Tripscraper

app
nlp
streamlit
An open source application for NLP playground
Published

July 10, 2023

source code


The application

The application uses a variety of NLP techniques, including sentiment analysis, word frequency analysis, word trends over time and aspect based sentiment analysis.

The Playground section is a sandbox where users can experiment with the NLP models that are used by the tool. This section allows users to try out different features of the models, to see how they work, and to learn more about how NLP can be used to analyze TripAdvisor reviews.

We use selenium package to scrape reviews from a TripAdvisor hotel page, nltk to tokenize and pre-processing text data and hugging face’s transformers package for pre-trained models.

Background

Text mining is the process of extracting information and insights from text. It can be used to identify patterns, trends, and sentiment in large amounts of text data.

For the purpose of this article we’re gonna explore how text mining can be an evalutation tool for Hotel owners in order to understand customer’s feelings and toughts.

For the sake of clarity we’re gonna focus on two of many techniques used in the application:

  • Bigrams analysis
  • Word trends analysis

Bigrams analysis

A bigram or digram is a sequence of two adjacent elements from a string of tokens, which are typically letters, syllables, or words. A bigram is an n-gram for \(n=2\).

Wikipedia

When we talk about bigrams we may be interested in visualizing all of the relationships among words simultaneously, rather than just the top few at a time.

As one common visualization, we can arrange the words into a network, or “graph”. Here we’ll be referring to a “graph” not in the sense of a visualization, but as a combination of connected nodes. A graph is composed of three main components:

  • from: the node an edge is coming from
  • to: the node an edge is going towards
  • weight: A numeric value associated with each edge

Note that this is a visualization of a Markov chain, a common model in text processing. In a Markov chain, each choice of word depends only on the previous word.
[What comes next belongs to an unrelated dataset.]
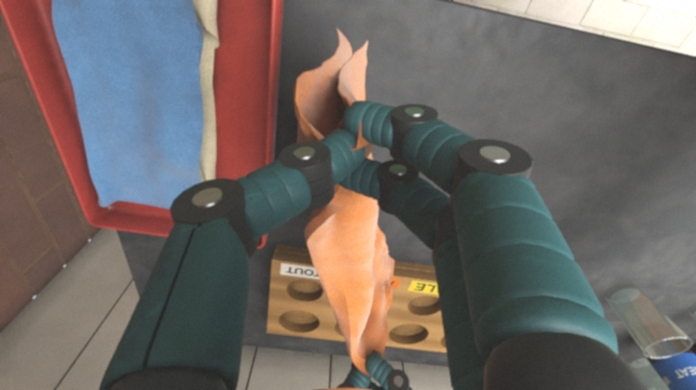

So in this case the chain starting from “hotel” would suggest “staff” then “friendly/helpful” as next words, by following each word to the most common words that follow it. 1

Code
import pandas as pd
import networkx as nx
import matplotlib.pyplot as plt
from plotnine import *

def words_network_graph(dataset,
                        tuple,
                        raw,
                        frequency):
    
    # read data
    data = pd.read_csv(dataset)   
    def tupler(w):
        return (w.split(' ')[0],w.split(' ')[1])
    data[tuple] = data[raw].apply(lambda x: tupler(x)) 
    data = data[data['frequency']>=frequency]

    # create dictionary with counts
    d = data.set_index(tuple).T.to_dict('records')

    # network graph
    G = nx.Graph()

    # edges connections
    for k, v in d[0].items():
        G.add_edge(k[0], k[1], weight=(v*30))

    # nodes position
    pos = nx.spring_layout(G,k=2)

    # edges weight
    weights = nx.get_edge_attributes(G, 'weight').values()
    weights = list(weights)
    weights = list([w*0.0060 for w in weights])
    
    # plot
    
    blue_munsell = '#0085A1'
    eerie_black = '#242728'
    
    fig, ax = plt.subplots(figsize=(7,5))
    fig.set_facecolor(eerie_black)
    ax.set_axis_off()
    
    nx.draw_networkx(G, pos,
                     width=weights,
                     edge_color='white',
                     node_color=blue_munsell,
                     with_labels=False,
                     ax=ax,
                     node_size=50)
    
    # labels nudge
    def nudge(pos, x_shift, y_shift):
        return {n:(x + x_shift, y + y_shift) for n,(x,y) in pos.items()}
    pos_nodes = nudge(pos, 0.01, 0.1)
    nx.draw_networkx_labels(G, 
                            pos=pos_nodes, 
                            ax=ax,
                            font_color='white',
                            font_size=7)
1
Defining a tupler function for handling csv file.
2
Defining a nudge function for handling labels position.
Code
words_network_graph('reviews_bigrams.csv',
                    'bigram',
                    'bigrams',
                    10)

Figure 1: Bigrams network graph

Conclusions

As just an NLP exercise this article aim to show potentiality of text mining for business purposes, as well as it could be a powerful tool to gather insights on a product or a service.

You can find the source code on top of this article.